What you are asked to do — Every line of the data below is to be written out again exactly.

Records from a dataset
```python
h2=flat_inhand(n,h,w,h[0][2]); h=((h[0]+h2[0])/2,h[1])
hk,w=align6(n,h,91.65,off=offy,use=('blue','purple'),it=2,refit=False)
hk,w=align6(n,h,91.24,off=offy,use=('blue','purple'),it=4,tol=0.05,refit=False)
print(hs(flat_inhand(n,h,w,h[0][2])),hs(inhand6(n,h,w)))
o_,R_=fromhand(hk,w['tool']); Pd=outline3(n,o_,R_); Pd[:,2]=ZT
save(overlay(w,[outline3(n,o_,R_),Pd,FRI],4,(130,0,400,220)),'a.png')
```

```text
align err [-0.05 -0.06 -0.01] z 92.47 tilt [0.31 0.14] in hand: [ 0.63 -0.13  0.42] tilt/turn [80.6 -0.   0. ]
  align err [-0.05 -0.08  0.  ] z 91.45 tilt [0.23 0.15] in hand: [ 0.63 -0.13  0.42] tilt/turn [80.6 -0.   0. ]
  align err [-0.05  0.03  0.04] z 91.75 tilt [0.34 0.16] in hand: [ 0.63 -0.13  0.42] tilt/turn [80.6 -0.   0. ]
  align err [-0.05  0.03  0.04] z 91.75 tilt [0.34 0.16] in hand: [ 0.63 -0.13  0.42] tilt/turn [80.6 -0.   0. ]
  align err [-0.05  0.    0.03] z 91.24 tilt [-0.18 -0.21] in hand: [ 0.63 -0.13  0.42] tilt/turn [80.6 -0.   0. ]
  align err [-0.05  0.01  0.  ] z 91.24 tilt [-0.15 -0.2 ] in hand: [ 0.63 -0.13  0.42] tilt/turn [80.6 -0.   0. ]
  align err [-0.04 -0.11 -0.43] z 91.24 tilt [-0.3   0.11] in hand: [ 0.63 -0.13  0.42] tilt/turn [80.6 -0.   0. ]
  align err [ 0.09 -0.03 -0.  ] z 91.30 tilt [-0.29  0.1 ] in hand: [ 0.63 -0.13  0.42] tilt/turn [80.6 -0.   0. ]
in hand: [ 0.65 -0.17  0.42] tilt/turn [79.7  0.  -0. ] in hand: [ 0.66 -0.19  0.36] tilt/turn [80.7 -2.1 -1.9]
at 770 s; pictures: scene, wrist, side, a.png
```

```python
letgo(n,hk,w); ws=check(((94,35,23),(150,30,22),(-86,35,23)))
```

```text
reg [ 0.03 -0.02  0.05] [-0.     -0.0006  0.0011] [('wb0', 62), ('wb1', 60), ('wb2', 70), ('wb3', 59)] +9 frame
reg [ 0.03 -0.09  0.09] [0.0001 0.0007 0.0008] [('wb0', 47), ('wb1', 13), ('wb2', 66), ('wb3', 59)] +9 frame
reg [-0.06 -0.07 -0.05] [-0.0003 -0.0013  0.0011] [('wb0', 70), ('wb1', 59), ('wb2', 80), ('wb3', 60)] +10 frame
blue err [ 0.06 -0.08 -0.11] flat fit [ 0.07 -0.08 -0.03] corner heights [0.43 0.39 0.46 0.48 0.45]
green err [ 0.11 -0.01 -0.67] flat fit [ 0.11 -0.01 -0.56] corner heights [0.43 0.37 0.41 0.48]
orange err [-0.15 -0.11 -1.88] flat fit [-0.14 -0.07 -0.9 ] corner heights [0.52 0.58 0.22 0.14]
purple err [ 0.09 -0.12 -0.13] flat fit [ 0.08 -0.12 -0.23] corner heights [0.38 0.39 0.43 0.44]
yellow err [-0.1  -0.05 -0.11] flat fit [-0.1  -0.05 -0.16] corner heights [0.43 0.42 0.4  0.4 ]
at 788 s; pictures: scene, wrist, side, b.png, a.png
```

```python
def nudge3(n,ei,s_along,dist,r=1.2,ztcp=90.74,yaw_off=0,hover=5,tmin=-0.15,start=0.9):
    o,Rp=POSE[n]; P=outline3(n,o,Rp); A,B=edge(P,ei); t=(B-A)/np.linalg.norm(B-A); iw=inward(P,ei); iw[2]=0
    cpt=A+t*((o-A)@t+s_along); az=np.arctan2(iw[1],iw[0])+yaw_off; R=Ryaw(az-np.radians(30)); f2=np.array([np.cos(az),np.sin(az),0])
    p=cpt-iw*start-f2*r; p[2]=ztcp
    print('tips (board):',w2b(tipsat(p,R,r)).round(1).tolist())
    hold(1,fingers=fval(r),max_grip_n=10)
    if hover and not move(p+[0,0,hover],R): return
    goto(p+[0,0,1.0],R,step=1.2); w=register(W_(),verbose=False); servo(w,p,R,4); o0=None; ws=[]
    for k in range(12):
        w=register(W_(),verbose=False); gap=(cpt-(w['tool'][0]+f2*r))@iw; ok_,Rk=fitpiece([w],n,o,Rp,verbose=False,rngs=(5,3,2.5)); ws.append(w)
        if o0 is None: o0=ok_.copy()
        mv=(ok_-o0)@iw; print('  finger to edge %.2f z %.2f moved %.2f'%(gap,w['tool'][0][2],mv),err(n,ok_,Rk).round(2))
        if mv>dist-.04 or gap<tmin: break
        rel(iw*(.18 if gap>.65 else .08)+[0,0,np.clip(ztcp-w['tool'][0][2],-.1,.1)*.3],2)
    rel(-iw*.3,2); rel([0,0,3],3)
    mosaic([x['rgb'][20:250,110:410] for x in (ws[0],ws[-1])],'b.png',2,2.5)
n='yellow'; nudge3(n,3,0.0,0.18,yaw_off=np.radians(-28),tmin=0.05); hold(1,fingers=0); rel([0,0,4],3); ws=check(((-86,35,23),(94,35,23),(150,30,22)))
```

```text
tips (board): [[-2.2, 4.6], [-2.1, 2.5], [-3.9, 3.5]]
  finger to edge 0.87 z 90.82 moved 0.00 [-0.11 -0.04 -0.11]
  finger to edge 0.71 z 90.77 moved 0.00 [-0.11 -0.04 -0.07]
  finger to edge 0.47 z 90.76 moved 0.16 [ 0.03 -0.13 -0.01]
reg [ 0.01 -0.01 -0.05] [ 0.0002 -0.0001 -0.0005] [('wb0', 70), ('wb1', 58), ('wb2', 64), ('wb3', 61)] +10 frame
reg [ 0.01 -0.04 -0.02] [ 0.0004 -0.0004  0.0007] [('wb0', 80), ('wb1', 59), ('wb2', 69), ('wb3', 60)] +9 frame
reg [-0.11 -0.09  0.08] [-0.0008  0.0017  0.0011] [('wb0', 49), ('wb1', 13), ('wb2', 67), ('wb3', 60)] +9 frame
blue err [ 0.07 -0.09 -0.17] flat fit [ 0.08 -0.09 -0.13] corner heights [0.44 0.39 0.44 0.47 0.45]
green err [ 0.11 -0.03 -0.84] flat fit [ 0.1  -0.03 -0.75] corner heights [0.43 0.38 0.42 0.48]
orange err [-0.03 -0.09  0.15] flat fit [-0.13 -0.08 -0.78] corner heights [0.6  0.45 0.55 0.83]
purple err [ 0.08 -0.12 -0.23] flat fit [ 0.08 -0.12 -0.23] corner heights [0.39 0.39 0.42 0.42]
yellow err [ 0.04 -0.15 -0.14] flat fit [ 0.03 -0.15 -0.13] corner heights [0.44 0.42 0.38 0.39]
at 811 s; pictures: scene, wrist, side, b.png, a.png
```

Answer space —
```python
h2=flat_inhand(n,h,w,h[0][2]); h=((h[0]+h2[0])/2,h[1])
hk,w=align6(n,h,91.65,off=offy,use=('blue','purple'),it=2,refit=False)
hk,w=align6(n,h,91.24,off=offy,use=('blue','purple'),it=4,tol=0.05,refit=False)
print(hs(flat_inhand(n,h,w,h[0][2])),hs(inhand6(n,h,w)))
o_,R_=fromhand(hk,w['tool']); Pd=outline3(n,o_,R_); Pd[:,2]=ZT
save(overlay(w,[outline3(n,o_,R_),Pd,FRI],4,(130,0,400,220)),'a.png')
```

```text
align err [-0.05 -0.06 -0.01] z 92.47 tilt [0.31 0.14] in hand: [ 0.63 -0.13  0.42] tilt/turn [80.6 -0.   0. ]
  align err [-0.05 -0.08  0.  ] z 91.45 tilt [0.23 0.15] in hand: [ 0.63 -0.13  0.42] tilt/turn [80.6 -0.   0. ]
  align err [-0.05  0.03  0.04] z 91.75 tilt [0.34 0.16] in hand: [ 0.63 -0.13  0.42] tilt/turn [80.6 -0.   0. ]
  align err [-0.05  0.03  0.04] z 91.75 tilt [0.34 0.16] in hand: [ 0.63 -0.13  0.42] tilt/turn [80.6 -0.   0. ]
  align err [-0.05  0.    0.03] z 91.24 tilt [-0.18 -0.21] in hand: [ 0.63 -0.13  0.42] tilt/turn [80.6 -0.   0. ]
  align err [-0.05  0.01  0.  ] z 91.24 tilt [-0.15 -0.2 ] in hand: [ 0.63 -0.13  0.42] tilt/turn [80.6 -0.   0. ]
  align err [-0.04 -0.11 -0.43] z 91.24 tilt [-0.3   0.11] in hand: [ 0.63 -0.13  0.42] tilt/turn [80.6 -0.   0. ]
  align err [ 0.09 -0.03 -0.  ] z 91.30 tilt [-0.29  0.1 ] in hand: [ 0.63 -0.13  0.42] tilt/turn [80.6 -0.   0. ]
in hand: [ 0.65 -0.17  0.42] tilt/turn [79.7  0.  -0. ] in hand: [ 0.66 -0.19  0.36] tilt/turn [80.7 -2.1 -1.9]
at 770 s; pictures: scene, wrist, side, a.png
```

```python
letgo(n,hk,w); ws=check(((94,35,23),(150,30,22),(-86,35,23)))
```

```text
reg [ 0.03 -0.02  0.05] [-0.     -0.0006  0.0011] [('wb0', 62), ('wb1', 60), ('wb2', 70), ('wb3', 59)] +9 frame
reg [ 0.03 -0.09  0.09] [0.0001 0.0007 0.0008] [('wb0', 47), ('wb1', 13), ('wb2', 66), ('wb3', 59)] +9 frame
reg [-0.06 -0.07 -0.05] [-0.0003 -0.0013  0.0011] [('wb0', 70), ('wb1', 59), ('wb2', 80), ('wb3', 60)] +10 frame
blue err [ 0.06 -0.08 -0.11] flat fit [ 0.07 -0.08 -0.03] corner heights [0.43 0.39 0.46 0.48 0.45]
green err [ 0.11 -0.01 -0.67] flat fit [ 0.11 -0.01 -0.56] corner heights [0.43 0.37 0.41 0.48]
orange err [-0.15 -0.11 -1.88] flat fit [-0.14 -0.07 -0.9 ] corner heights [0.52 0.58 0.22 0.14]
purple err [ 0.09 -0.12 -0.13] flat fit [ 0.08 -0.12 -0.23] corner heights [0.38 0.39 0.43 0.44]
yellow err [-0.1  -0.05 -0.11] flat fit [-0.1  -0.05 -0.16] corner heights [0.43 0.42 0.4  0.4 ]
at 788 s; pictures: scene, wrist, side, b.png, a.png
```

```python
def nudge3(n,ei,s_along,dist,r=1.2,ztcp=90.74,yaw_off=0,hover=5,tmin=-0.15,start=0.9):
    o,Rp=POSE[n]; P=outline3(n,o,Rp); A,B=edge(P,ei); t=(B-A)/np.linalg.norm(B-A); iw=inward(P,ei); iw[2]=0
    cpt=A+t*((o-A)@t+s_along); az=np.arctan2(iw[1],iw[0])+yaw_off; R=Ryaw(az-np.radians(30)); f2=np.array([np.cos(az),np.sin(az),0])
    p=cpt-iw*start-f2*r; p[2]=ztcp
    print('tips (board):',w2b(tipsat(p,R,r)).round(1).tolist())
    hold(1,fingers=fval(r),max_grip_n=10)
    if hover and not move(p+[0,0,hover],R): return
    goto(p+[0,0,1.0],R,step=1.2); w=register(W_(),verbose=False); servo(w,p,R,4); o0=None; ws=[]
    for k in range(12):
        w=register(W_(),verbose=False); gap=(cpt-(w['tool'][0]+f2*r))@iw; ok_,Rk=fitpiece([w],n,o,Rp,verbose=False,rngs=(5,3,2.5)); ws.append(w)
        if o0 is None: o0=ok_.copy()
        mv=(ok_-o0)@iw; print('  finger to edge %.2f z %.2f moved %.2f'%(gap,w['tool'][0][2],mv),err(n,ok_,Rk).round(2))
        if mv>dist-.04 or gap<tmin: break
        rel(iw*(.18 if gap>.65 else .08)+[0,0,np.clip(ztcp-w['tool'][0][2],-.1,.1)*.3],2)
    rel(-iw*.3,2); rel([0,0,3],3)
    mosaic([x['rgb'][20:250,110:410] for x in (ws[0],ws[-1])],'b.png',2,2.5)
n='yellow'; nudge3(n,3,0.0,0.18,yaw_off=np.radians(-28),tmin=0.05); hold(1,fingers=0); rel([0,0,4],3); ws=check(((-86,35,23),(94,35,23),(150,30,22)))
```

```text
tips (board): [[-2.2, 4.6], [-2.1, 2.5], [-3.9, 3.5]]
  finger to edge 0.87 z 90.82 moved 0.00 [-0.11 -0.04 -0.11]
  finger to edge 0.71 z 90.77 moved 0.00 [-0.11 -0.04 -0.07]
  finger to edge 0.47 z 90.76 moved 0.16 [ 0.03 -0.13 -0.01]
reg [ 0.01 -0.01 -0.05] [ 0.0002 -0.0001 -0.0005] [('wb0', 70), ('wb1', 58), ('wb2', 64), ('wb3', 61)] +10 frame
reg [ 0.01 -0.04 -0.02] [ 0.0004 -0.0004  0.0007] [('wb0', 80), ('wb1', 59), ('wb2', 69), ('wb3', 60)] +9 frame
reg [-0.11 -0.09  0.08] [-0.0008  0.0017  0.0011] [('wb0', 49), ('wb1', 13), ('wb2', 67), ('wb3', 60)] +9 frame
blue err [ 0.07 -0.09 -0.17] flat fit [ 0.08 -0.09 -0.13] corner heights [0.44 0.39 0.44 0.47 0.45]
green err [ 0.11 -0.03 -0.84] flat fit [ 0.1  -0.03 -0.75] corner heights [0.43 0.38 0.42 0.48]
orange err [-0.03 -0.09  0.15] flat fit [-0.13 -0.08 -0.78] corner heights [0.6  0.45 0.55 0.83]
purple err [ 0.08 -0.12 -0.23] flat fit [ 0.08 -0.12 -0.23] corner heights [0.39 0.39 0.42 0.42]
yellow err [ 0.04 -0.15 -0.14] flat fit [ 0.03 -0.15 -0.13] corner heights [0.44 0.42 0.38 0.39]
at 811 s; pictures: scene, wrist, side, b.png, a.png
```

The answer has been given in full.